Hugh Grant ‘didn’t really register’ Donald Trump in ‘Two Weeks Notice’ cameo
A brief encounter with someone who goes on to be President of the United States would be a defining moment in most people’s lives, but most people aren’t Hugh Grant. The actor crossed paths with Donald Trump on the set of the 2002 romantic comedy Two Weeks Notice, but Grant only vaguely remembers it.

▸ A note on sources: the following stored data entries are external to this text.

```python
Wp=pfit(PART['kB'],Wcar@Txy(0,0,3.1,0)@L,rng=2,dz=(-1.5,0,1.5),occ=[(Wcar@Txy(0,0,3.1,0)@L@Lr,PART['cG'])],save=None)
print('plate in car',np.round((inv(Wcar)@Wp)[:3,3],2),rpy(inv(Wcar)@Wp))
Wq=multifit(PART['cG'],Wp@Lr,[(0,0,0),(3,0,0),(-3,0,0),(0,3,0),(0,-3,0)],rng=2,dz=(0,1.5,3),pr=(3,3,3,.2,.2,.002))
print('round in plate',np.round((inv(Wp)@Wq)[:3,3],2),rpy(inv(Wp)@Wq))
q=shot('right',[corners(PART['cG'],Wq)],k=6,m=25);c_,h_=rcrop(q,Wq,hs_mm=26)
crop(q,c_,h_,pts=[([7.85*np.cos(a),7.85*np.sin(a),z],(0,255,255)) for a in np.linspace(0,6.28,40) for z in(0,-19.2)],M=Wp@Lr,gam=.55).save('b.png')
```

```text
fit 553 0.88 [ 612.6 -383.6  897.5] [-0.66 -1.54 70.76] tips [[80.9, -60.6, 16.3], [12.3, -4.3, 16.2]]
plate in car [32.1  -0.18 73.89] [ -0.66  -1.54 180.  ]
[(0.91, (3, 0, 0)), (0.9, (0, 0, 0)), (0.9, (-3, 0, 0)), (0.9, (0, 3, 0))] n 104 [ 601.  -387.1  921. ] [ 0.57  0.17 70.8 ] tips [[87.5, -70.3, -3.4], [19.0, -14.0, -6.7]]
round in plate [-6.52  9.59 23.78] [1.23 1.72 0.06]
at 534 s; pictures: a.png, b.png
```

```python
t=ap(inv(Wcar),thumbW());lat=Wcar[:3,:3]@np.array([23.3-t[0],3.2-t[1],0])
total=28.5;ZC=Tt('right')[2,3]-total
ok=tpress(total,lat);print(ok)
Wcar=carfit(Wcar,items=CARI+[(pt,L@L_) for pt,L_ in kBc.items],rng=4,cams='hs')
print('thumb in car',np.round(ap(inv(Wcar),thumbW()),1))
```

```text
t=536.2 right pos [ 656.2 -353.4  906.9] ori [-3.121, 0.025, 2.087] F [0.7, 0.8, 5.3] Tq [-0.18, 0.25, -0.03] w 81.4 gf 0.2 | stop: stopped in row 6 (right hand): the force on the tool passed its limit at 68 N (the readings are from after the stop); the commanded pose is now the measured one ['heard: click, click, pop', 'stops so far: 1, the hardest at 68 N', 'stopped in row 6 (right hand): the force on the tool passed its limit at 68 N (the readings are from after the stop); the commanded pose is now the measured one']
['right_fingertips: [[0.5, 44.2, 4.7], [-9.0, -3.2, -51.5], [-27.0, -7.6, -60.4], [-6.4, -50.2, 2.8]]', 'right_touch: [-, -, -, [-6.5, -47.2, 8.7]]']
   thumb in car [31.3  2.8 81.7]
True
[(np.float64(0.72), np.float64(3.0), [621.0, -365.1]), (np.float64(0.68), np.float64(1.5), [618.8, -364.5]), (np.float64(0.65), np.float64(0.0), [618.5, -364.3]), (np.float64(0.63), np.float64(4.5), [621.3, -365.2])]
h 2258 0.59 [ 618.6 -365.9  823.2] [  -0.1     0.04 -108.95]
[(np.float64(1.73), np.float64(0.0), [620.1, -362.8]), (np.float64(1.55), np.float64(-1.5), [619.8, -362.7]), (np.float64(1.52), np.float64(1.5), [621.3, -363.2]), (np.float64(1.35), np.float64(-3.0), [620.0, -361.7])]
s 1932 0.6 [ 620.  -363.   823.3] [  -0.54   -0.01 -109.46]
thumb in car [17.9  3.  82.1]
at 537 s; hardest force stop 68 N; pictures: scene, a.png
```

“He played a bit part as himself in a romantic comedy I did with Sandra Bullock, but the thing is, I don’t really remember him that well,” Grant said on The Graham Norton Show earlier this month. “The night he came, I had a bet with Sandy that I could make the chairman of Warner Bros. cry by 9 p.m., and I was completely focused on that. It was quite a big bet. She didn’t believe I could do it, but I did it!”
In Grant’s defense, not many other people remember Trump popping up in Two Weeks Notice, either (especially compared to his frequently-meme’d cameo in Home Alone 2: Lost in New York). Directed by Marc Lawrence (who also worked with Bullock on the Miss Congeniality films and with Grant on Music and Lyrics) and set in Trump’s hometown of New York City, Two Weeks Notice is an odd-couple pairing between a liberal lawyer (Bullock) and a billionaire developer (Grant).
Trump’s cameo makes sense, since Grant’s character feels inspired by him, but he wasn’t even the only New York icon to show up — former New York Mets star Mike Piazza and musician Norah Jones also make appearances.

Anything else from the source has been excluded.